Lithium-doped rotator phases as ion conducting electrolytes

作为离子导电电解质的锂掺杂旋转相

• 批准号: 429918288
• 负责人: Professor Dr. Roland Böhmer
• 金额: --
• 依托单位: Lehrstuhl für Experimentelle Physik III
• 依托单位国家: 德国
• 项目类别: Research Grants
• 财政年份: 2019
• 资助国家: 德国
• 起止时间: 2018-12-31 至 2023-12-31
• 项目状态: 已结题
• 来源: https://gepris.dfg.de/gepris/projekt/429918288?language=en
• 关键词: Lithium; doped; rotator; phases; ion

Numerous current research activities aim at developing efficient Lithium containing energy storage materials. In addition to a high electrical conductivity these materials should feature good mechanical stability. Ionically doped succinonitrile-based solid-state electrolytes are promising in this respect. The rotator phase succinonitrile, in mixed crystals with glutaronitrile, is characterized by fast reorientational molecular motions. So far, in these systems the rotation-translation-coupling and deviations thereof were examined mostly using impedance spectroscopy. To elucidate the molecular and ionic dynamics of these electrolytes on a microscopic level, this project focuses on the application of magnetic resonance techniques: Here, deuteron NMR is well suited to investigate the crystalline matrix and lithium NMR provides a sensitive probe of the mobile charge carriers. By combining spin relaxometry, multidimensional spectroscopy, and diffusometry, the interplay of molecular and ionic jump processes will be elucidated with the goal to gain new insights into the emergence of high ionic conductivities as well as into the role of local-field, correlation, and association effects in solid electrolytes.

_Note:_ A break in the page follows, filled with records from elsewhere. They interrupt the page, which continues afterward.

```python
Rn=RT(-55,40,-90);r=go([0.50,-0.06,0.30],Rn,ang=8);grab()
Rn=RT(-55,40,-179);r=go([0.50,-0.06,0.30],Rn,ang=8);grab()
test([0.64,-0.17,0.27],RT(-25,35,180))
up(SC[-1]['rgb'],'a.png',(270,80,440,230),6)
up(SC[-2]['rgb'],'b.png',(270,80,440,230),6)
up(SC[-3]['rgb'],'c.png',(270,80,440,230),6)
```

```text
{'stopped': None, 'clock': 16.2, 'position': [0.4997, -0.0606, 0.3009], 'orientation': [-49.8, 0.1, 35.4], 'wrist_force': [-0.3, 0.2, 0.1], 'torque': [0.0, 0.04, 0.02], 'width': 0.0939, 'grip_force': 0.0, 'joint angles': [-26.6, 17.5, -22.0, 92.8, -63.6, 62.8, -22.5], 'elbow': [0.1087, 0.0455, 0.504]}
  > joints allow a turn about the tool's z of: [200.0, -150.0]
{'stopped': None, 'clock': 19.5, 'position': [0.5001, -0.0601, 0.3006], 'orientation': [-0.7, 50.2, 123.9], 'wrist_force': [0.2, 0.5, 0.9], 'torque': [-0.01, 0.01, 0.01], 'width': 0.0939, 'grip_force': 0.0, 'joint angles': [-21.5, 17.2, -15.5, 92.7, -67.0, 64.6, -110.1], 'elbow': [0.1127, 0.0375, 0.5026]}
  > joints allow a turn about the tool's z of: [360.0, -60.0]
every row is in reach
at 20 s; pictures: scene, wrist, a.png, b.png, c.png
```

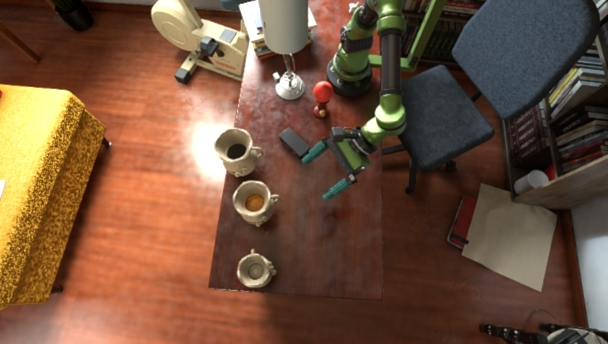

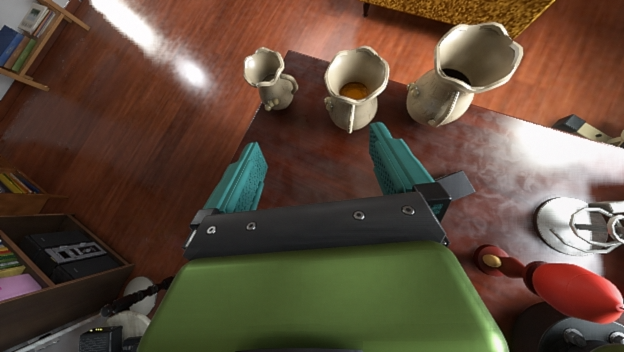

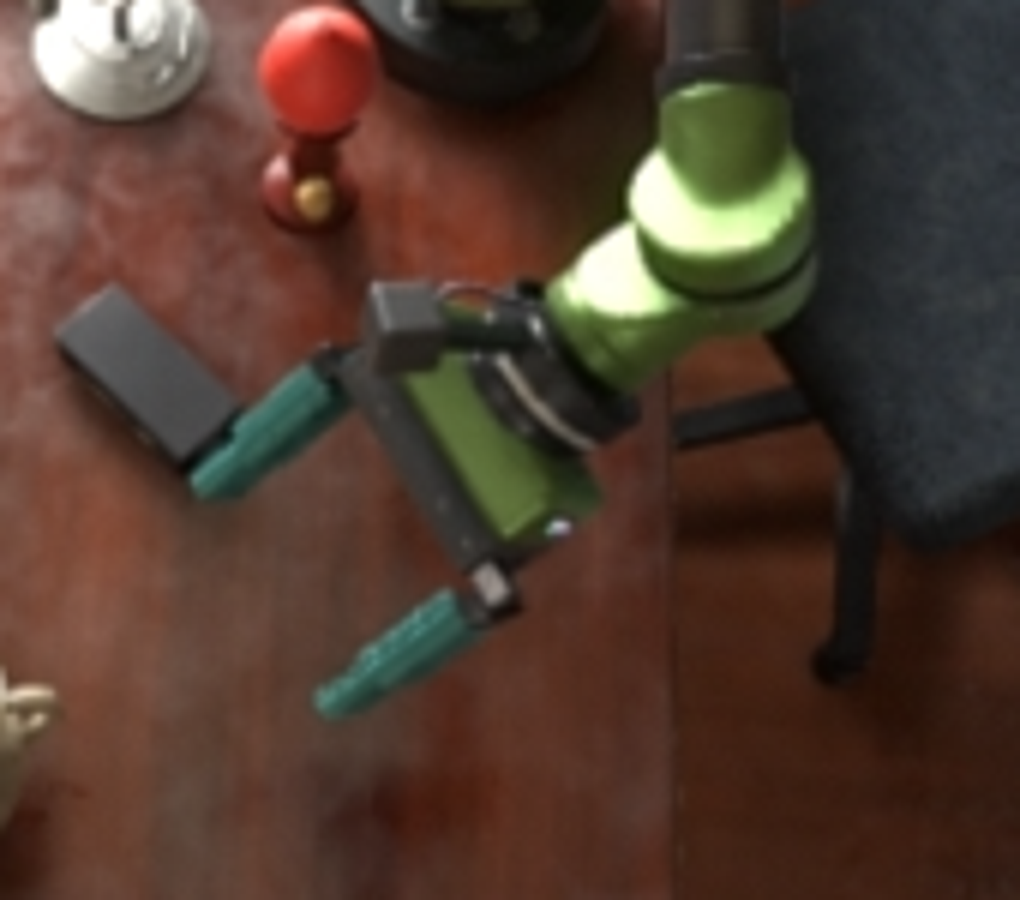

当前的许多研究活动旨在开发有效的含锂含量储能材料。除了高电导率外，这些材料还应具有良好的机械稳定性。在这方面，基于离子掺杂的氧化氧化固定物固态电解质有希望。旋转剂相的琥珀诺酯，在带有谷戊腈的混合晶体中，以快速的重新定位分子运动为特征。到目前为止，在这些系统中，主要使用阻抗光谱法检查了旋转翻译耦合及其偏差。为了阐明这些电解质在显微镜水平上的分子和离子动力学，该项目的重点是磁共振技术的应用：这里，Deuteron NMR非常适合研究结晶基质和NMR LITHIUM NMR提供了移动电荷载体的敏感探针。通过结合自旋松弛测定，多维光谱和扩散测定法，将阐明分子和离子跳跃过程的相互作用，目的是获得对高离子电导率的新见解，以及局部磁场，相关性，固体电解电解液中的相关作用的新见解。